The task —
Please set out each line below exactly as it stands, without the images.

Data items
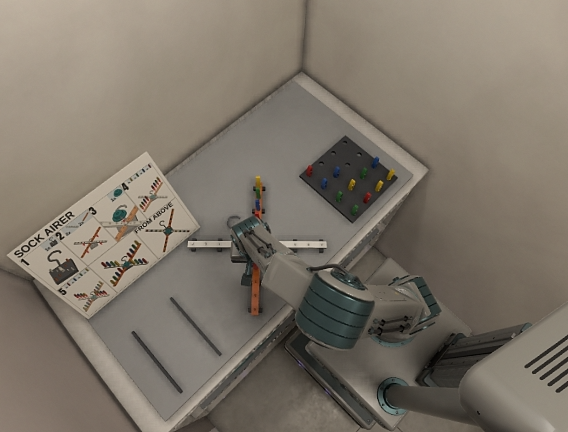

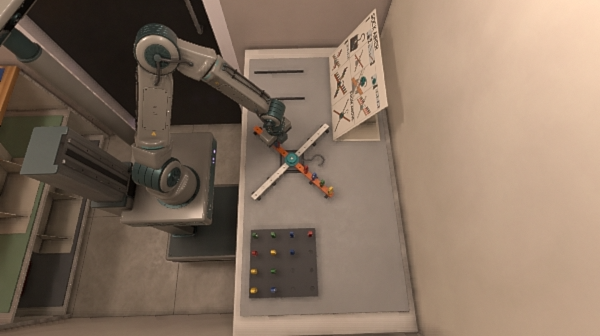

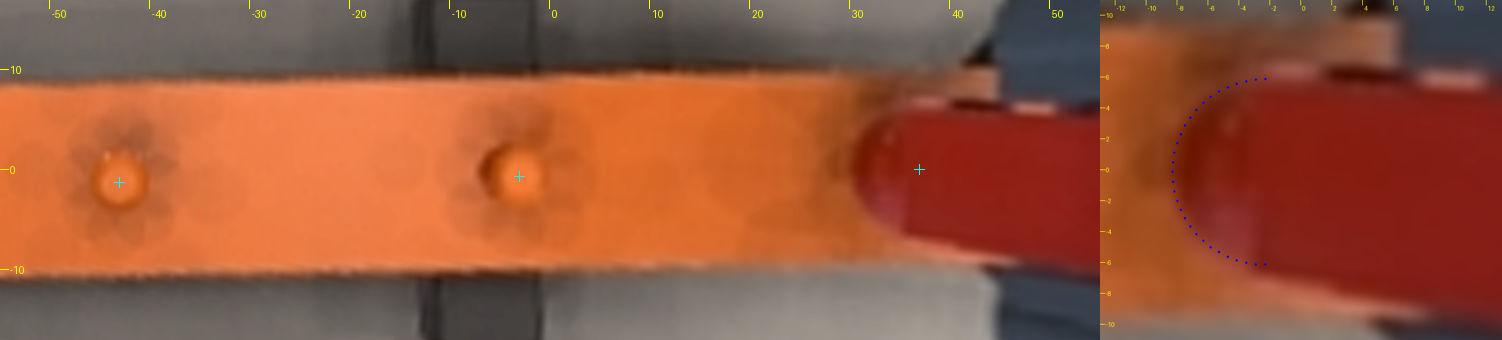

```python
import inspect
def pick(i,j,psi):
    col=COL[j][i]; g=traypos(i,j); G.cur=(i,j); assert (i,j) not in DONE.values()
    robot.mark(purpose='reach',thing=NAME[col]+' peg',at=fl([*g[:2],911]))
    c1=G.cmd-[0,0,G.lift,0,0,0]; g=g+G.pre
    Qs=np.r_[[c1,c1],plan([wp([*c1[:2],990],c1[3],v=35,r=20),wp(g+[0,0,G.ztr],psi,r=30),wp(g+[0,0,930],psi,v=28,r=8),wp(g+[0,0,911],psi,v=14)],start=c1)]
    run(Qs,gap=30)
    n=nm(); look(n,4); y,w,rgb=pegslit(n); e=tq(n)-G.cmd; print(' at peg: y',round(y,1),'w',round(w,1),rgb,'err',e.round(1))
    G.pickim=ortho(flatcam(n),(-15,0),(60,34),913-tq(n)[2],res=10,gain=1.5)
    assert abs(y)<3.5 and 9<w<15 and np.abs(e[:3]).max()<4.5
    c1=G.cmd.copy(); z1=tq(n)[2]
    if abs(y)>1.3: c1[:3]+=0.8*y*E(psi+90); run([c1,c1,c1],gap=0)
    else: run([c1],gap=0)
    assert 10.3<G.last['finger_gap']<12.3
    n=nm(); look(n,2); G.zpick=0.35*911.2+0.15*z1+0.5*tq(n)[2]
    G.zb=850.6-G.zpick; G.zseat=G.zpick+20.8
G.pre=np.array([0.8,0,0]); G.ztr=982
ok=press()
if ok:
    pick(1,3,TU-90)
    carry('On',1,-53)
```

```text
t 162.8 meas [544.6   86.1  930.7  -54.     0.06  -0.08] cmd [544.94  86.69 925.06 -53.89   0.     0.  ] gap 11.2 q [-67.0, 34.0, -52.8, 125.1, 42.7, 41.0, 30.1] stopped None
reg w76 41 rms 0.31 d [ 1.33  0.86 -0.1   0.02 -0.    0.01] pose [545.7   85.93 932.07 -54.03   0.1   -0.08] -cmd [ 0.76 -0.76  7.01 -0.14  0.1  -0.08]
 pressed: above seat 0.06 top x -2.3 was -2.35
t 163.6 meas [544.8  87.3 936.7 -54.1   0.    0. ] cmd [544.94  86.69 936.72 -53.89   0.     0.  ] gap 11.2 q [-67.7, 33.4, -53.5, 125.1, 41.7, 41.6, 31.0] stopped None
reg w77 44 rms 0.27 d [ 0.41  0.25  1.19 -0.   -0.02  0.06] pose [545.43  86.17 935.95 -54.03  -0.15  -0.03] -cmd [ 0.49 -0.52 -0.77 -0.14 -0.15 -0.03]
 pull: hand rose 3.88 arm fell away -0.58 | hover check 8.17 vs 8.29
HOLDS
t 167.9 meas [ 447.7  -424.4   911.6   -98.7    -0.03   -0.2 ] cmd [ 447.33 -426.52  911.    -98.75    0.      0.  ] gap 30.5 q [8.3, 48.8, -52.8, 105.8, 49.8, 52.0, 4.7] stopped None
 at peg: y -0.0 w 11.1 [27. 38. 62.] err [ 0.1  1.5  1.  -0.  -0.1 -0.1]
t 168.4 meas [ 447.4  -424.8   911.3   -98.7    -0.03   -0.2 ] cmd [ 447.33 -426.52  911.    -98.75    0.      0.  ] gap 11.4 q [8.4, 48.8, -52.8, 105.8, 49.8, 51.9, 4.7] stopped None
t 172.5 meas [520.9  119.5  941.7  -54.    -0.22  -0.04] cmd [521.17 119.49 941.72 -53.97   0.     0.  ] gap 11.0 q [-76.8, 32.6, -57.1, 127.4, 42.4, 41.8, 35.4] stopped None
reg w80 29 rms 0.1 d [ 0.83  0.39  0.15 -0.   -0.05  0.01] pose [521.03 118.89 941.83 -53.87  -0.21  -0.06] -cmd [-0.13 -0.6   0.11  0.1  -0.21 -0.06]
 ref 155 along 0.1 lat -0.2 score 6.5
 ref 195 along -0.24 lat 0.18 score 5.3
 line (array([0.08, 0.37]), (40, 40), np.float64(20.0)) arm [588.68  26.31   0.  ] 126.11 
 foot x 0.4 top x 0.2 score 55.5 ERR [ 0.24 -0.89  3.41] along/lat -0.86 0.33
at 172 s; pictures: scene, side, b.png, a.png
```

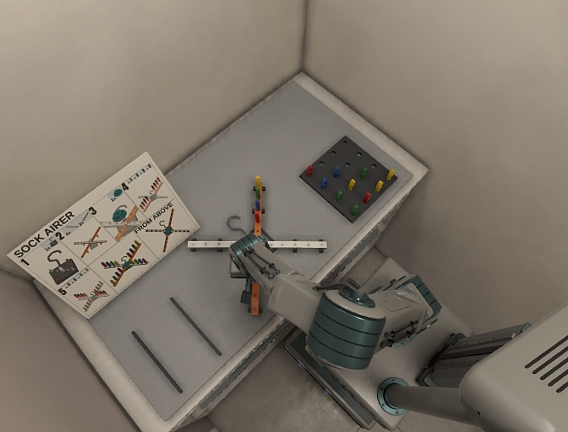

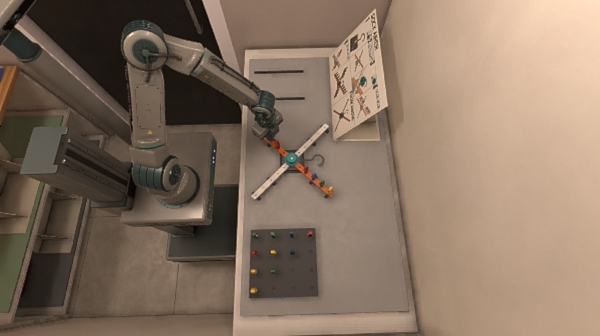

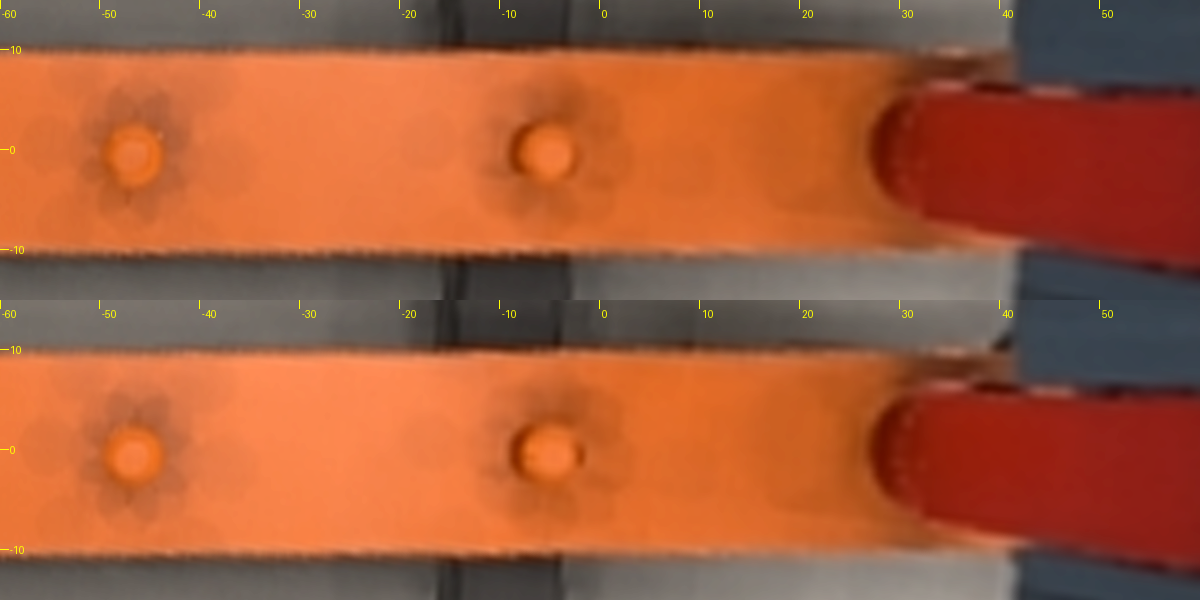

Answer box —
```python
import inspect
def pick(i,j,psi):
    col=COL[j][i]; g=traypos(i,j); G.cur=(i,j); assert (i,j) not in DONE.values()
    robot.mark(purpose='reach',thing=NAME[col]+' peg',at=fl([*g[:2],911]))
    c1=G.cmd-[0,0,G.lift,0,0,0]; g=g+G.pre
    Qs=np.r_[[c1,c1],plan([wp([*c1[:2],990],c1[3],v=35,r=20),wp(g+[0,0,G.ztr],psi,r=30),wp(g+[0,0,930],psi,v=28,r=8),wp(g+[0,0,911],psi,v=14)],start=c1)]
    run(Qs,gap=30)
    n=nm(); look(n,4); y,w,rgb=pegslit(n); e=tq(n)-G.cmd; print(' at peg: y',round(y,1),'w',round(w,1),rgb,'err',e.round(1))
    G.pickim=ortho(flatcam(n),(-15,0),(60,34),913-tq(n)[2],res=10,gain=1.5)
    assert abs(y)<3.5 and 9<w<15 and np.abs(e[:3]).max()<4.5
    c1=G.cmd.copy(); z1=tq(n)[2]
    if abs(y)>1.3: c1[:3]+=0.8*y*E(psi+90); run([c1,c1,c1],gap=0)
    else: run([c1],gap=0)
    assert 10.3<G.last['finger_gap']<12.3
    n=nm(); look(n,2); G.zpick=0.35*911.2+0.15*z1+0.5*tq(n)[2]
    G.zb=850.6-G.zpick; G.zseat=G.zpick+20.8
G.pre=np.array([0.8,0,0]); G.ztr=982
ok=press()
if ok:
    pick(1,3,TU-90)
    carry('On',1,-53)
```

```text
t 162.8 meas [544.6   86.1  930.7  -54.     0.06  -0.08] cmd [544.94  86.69 925.06 -53.89   0.     0.  ] gap 11.2 q [-67.0, 34.0, -52.8, 125.1, 42.7, 41.0, 30.1] stopped None
reg w76 41 rms 0.31 d [ 1.33  0.86 -0.1   0.02 -0.    0.01] pose [545.7   85.93 932.07 -54.03   0.1   -0.08] -cmd [ 0.76 -0.76  7.01 -0.14  0.1  -0.08]
 pressed: above seat 0.06 top x -2.3 was -2.35
t 163.6 meas [544.8  87.3 936.7 -54.1   0.    0. ] cmd [544.94  86.69 936.72 -53.89   0.     0.  ] gap 11.2 q [-67.7, 33.4, -53.5, 125.1, 41.7, 41.6, 31.0] stopped None
reg w77 44 rms 0.27 d [ 0.41  0.25  1.19 -0.   -0.02  0.06] pose [545.43  86.17 935.95 -54.03  -0.15  -0.03] -cmd [ 0.49 -0.52 -0.77 -0.14 -0.15 -0.03]
 pull: hand rose 3.88 arm fell away -0.58 | hover check 8.17 vs 8.29
HOLDS
t 167.9 meas [ 447.7  -424.4   911.6   -98.7    -0.03   -0.2 ] cmd [ 447.33 -426.52  911.    -98.75    0.      0.  ] gap 30.5 q [8.3, 48.8, -52.8, 105.8, 49.8, 52.0, 4.7] stopped None
 at peg: y -0.0 w 11.1 [27. 38. 62.] err [ 0.1  1.5  1.  -0.  -0.1 -0.1]
t 168.4 meas [ 447.4  -424.8   911.3   -98.7    -0.03   -0.2 ] cmd [ 447.33 -426.52  911.    -98.75    0.      0.  ] gap 11.4 q [8.4, 48.8, -52.8, 105.8, 49.8, 51.9, 4.7] stopped None
t 172.5 meas [520.9  119.5  941.7  -54.    -0.22  -0.04] cmd [521.17 119.49 941.72 -53.97   0.     0.  ] gap 11.0 q [-76.8, 32.6, -57.1, 127.4, 42.4, 41.8, 35.4] stopped None
reg w80 29 rms 0.1 d [ 0.83  0.39  0.15 -0.   -0.05  0.01] pose [521.03 118.89 941.83 -53.87  -0.21  -0.06] -cmd [-0.13 -0.6   0.11  0.1  -0.21 -0.06]
 ref 155 along 0.1 lat -0.2 score 6.5
 ref 195 along -0.24 lat 0.18 score 5.3
 line (array([0.08, 0.37]), (40, 40), np.float64(20.0)) arm [588.68  26.31   0.  ] 126.11 
 foot x 0.4 top x 0.2 score 55.5 ERR [ 0.24 -0.89  3.41] along/lat -0.86 0.33
at 172 s; pictures: scene, side, b.png, a.png
```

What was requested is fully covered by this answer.